2017-08-01 05:59:00 | ノンジャンル
 町山智浩さんの ‘16年作品『最も危険なアメリカ映画 「國民の創生」から「バック・トゥ・ザ・フューチャー」まで』を読みました。
 「あとがき」から引用させていただくと、
「D・W・グリフィス監督の『國民の創生』から百一年目の2016年、同じ原題を持つ新作映画『バース・オブ・ネイション』が公開された。
 南北戦争の約三十年前、1831年に起こった黒人奴隷の反乱を描いており、アフリカ系の俳優ネイト・パーカーが企画・製作・脚本、および反乱のリーダー、ナット・ターナーを演じている。
 南部バージニア州の綿花農園で黒人奴隷の息子として生まれたナットは、幼い頃から聡明で、農園主のターナー家から、聖書の勉強を許された。当時、南部の白人たちは黒人には天国に行く魂がないと考えていたので、奴隷にはキリスト教を教えなかったが、ナットは神の教えを仲間に伝え始めた。それは起爆剤だった。聖書にはこう書かれているからだ。人は皆、神の子であって、「奴隷も自由人もない」と。
 ナットは牧師として奴隷たちに洗礼を施し、神の下で結婚もした。ターナー家は寛容だった。若き当主サミュエルはナットと幼馴染みで、彼を友人として扱った。個人的には奴隷制度廃止論者だったが、南部では何もできなかった。
 ナットは理不尽な虐待の数々を体験する。黒人女性は来客への接待として夜伽(よとぎ)をさせられる。いっそ飢えて死んだほうがましだと断食を続ける奴隷の歯をノミで割って無理に流動食を流し込む。抗議したナット自身も鞭打たれて死にかける。
 そして彼は天啓を受ける。自分は奴隷を解放するために神に選ばれた者だと。
 ナットは密かに奴隷を組織化し、8月21日の晩、静かに反乱を始めた。寝室で眠っている白人たちをひとりずつ、音を立てぬよう、銃でなくナイフや斧や鈍器で殺害していった。その数は女性や子どもも含んで五十人を超えた。
 反乱は白人民兵によって二日後に鎮圧された。ターナーは森に逃げ込んだが10月30日に逮捕された。絞首刑の後、死体は皮を剥がれ、首を切られ、体を八つ裂きにされた。
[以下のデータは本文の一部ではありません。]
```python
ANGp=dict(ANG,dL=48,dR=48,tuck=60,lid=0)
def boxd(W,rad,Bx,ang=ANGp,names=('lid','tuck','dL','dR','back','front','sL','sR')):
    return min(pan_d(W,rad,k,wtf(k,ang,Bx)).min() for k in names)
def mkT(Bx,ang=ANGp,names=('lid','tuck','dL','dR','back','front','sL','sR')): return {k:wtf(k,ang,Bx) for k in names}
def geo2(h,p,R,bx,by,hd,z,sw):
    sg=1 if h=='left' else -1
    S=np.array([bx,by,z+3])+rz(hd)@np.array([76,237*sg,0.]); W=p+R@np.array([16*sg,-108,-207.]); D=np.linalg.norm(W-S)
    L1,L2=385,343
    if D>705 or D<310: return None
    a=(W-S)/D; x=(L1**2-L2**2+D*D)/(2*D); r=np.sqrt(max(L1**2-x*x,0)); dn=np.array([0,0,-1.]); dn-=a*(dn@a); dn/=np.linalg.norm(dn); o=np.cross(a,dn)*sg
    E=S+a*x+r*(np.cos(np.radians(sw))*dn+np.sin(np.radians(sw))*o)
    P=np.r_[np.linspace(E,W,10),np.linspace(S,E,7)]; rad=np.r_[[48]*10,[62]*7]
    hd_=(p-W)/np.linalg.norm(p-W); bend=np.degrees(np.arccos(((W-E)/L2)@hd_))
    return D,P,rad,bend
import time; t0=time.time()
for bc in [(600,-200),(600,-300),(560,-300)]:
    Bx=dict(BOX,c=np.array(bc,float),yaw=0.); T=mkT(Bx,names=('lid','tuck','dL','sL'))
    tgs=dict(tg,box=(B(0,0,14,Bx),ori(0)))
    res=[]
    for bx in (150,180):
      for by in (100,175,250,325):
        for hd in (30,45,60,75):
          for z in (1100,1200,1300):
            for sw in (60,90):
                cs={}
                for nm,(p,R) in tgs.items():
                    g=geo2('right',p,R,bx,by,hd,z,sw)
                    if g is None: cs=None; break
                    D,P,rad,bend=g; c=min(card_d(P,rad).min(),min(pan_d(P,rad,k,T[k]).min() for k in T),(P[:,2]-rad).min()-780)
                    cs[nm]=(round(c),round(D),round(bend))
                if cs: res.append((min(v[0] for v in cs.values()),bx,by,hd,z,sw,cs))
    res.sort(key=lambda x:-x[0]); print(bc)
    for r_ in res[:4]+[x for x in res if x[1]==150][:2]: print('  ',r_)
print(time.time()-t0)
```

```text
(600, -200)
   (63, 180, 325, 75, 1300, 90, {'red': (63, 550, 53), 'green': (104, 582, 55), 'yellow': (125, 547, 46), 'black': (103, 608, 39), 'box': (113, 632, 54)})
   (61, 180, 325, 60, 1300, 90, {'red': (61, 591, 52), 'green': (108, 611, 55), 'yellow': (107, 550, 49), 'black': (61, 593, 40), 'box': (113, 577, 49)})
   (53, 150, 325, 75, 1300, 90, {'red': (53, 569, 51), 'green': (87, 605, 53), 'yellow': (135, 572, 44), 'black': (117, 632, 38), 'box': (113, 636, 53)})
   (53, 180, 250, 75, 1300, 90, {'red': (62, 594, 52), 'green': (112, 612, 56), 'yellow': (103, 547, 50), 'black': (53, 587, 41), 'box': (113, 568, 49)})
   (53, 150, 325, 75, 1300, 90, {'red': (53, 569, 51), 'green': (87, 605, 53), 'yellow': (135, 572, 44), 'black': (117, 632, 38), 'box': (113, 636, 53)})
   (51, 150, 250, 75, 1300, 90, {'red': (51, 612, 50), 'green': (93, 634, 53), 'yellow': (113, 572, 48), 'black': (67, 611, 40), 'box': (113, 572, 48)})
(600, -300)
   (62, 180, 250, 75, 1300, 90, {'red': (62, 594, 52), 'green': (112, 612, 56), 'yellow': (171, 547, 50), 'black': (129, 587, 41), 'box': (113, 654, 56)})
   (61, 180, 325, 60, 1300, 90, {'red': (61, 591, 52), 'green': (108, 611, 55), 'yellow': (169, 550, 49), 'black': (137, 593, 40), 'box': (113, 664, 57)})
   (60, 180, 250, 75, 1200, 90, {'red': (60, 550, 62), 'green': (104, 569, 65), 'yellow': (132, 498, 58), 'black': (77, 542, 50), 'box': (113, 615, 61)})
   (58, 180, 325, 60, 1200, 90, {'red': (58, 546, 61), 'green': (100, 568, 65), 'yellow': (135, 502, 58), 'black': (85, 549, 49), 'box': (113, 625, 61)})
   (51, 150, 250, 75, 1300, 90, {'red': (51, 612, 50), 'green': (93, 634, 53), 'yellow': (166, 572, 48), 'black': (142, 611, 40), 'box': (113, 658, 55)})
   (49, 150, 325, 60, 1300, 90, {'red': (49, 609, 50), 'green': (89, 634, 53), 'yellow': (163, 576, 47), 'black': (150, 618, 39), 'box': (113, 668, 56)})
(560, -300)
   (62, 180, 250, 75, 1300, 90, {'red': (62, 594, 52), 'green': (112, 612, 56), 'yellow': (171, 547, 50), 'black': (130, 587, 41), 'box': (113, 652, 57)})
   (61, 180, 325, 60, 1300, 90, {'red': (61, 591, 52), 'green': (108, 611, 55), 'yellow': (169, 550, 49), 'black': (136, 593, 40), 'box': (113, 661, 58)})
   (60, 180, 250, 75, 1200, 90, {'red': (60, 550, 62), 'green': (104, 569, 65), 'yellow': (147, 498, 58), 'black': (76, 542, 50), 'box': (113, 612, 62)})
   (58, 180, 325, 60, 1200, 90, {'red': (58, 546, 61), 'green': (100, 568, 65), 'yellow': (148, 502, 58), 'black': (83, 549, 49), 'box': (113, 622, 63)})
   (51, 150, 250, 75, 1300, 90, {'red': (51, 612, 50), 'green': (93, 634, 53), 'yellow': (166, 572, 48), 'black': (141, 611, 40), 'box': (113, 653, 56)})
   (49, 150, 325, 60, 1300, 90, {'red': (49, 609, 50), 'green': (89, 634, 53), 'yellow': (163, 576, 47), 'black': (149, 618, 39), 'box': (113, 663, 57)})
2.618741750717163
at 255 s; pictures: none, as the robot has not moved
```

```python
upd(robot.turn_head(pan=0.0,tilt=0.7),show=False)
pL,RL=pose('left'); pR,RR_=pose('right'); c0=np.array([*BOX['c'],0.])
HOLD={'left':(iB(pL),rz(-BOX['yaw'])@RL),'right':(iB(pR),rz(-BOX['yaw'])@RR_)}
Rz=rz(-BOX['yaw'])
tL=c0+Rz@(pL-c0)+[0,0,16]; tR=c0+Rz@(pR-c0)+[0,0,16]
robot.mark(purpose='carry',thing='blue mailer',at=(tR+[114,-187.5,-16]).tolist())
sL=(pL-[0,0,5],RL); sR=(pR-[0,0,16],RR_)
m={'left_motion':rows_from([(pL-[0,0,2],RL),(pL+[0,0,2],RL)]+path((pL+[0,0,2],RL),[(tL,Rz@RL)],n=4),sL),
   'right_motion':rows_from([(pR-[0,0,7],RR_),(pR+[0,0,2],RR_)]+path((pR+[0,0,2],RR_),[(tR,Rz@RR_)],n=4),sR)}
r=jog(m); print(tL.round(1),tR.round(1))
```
白人たちは怒りと恐れから、反乱に加わった者だけでなく、まったく無関係な奴隷たち百人以上を殺した。これ以降、白人たちはけっして奴隷たちに聖書を教えなくなった。
『バース・オブ・ネイション』は、もちろんD・W・グリフィスの「名作」の裏返しとして作られた。「“The Birth of a Nation”という言葉は『國民の創生』によって血塗られている」サンダンス映画祭の記者会見で、ネイト・パーカーはこのタイトルを使った理由を説明している。「だが、僕が『バース・オブ・ネイション』を作ったことで、今後、『國民の創生』はナット・ターナーと結びつけられることになったんだ」
 映画学校では今でも娯楽映画のストーリーテリングの原点として『國民の創生』が見せられる。しかし、よほどの白人至上主義者でない限り、それを観るのは苦痛だ。特にアフリカ系にとっては。技術的に優れているというだけでは我慢できないものがある。
 ネイト・パーカーは、近年のアカデミー賞の候補者が白人ばかりになっている現状の根底には『國民の創生』があると考えている。「差別的な事態が起こるたびに我々は雑草を抜くようにそれに対処する。腕をまくって土を掘って根っこから抜こうとする。だが問題はそのはるか奥深くにある。ハリウッドの娯楽映画はグリフィスの『國民の創生』の上に築かれた。『國民の創生』は史上初めてホワイトハウスで上映され、初めて国民的なヒット作になった映画だ。だが、そのテーマは白人の優位性だ」
 『國民の創生』の大ヒットは全米に四百万人ものKKK会員を生み出し、黒人へのリンチが、その後、何十年も続いた。
 「それが、この国で起こったんだよ。奴隷制度は終わったのに」
 それが『國民の創生』の公開から百一年目の今も続いている。数年前から全米で警察官が無抵抗の黒人を殺害する現場がスマートフォンで次々と撮影され、警官は誰も裁かれず、抗議のデモが続いている。デモだけでなく、黒人も銃を取って警官に報復し始めた。ニューヨークで、テキサスで、ニューオリンズで。その抗争が続く最中に、アメリカで最初に白人に逆襲したナット・ターナーの映画が公開されたのは意義深い。
 まだ三十六歳で、映画史に挑戦するこの意欲作を実現させたネイト・パーカーは、「ハリウッドに新たな天才登場!」と世界に注目された。ところが、全米公開前、彼が大学生の頃、女学生を友人ふたりとレイプしたと訴えられた事実が発覚した。裁判でパーカーは同意の上とされて無罪になったが、原告の女性は2012年に麻薬中毒治療施設で睡眠薬自殺した。彼女は白人だった。ともに訴えた友人は『バース・オブ・ネイション』の共同脚本にクレジットされているが、映画には、ナット・ターナーの妻が白人たちにレイプされる描写がある。この件をどう捉えるべきなのか、アメリカ人は困惑している。アメリカの闇はいったいどこまで深いのか。(後略)」
 面白くて、あっという間に読める本です。映画好きではない方にもオススメです。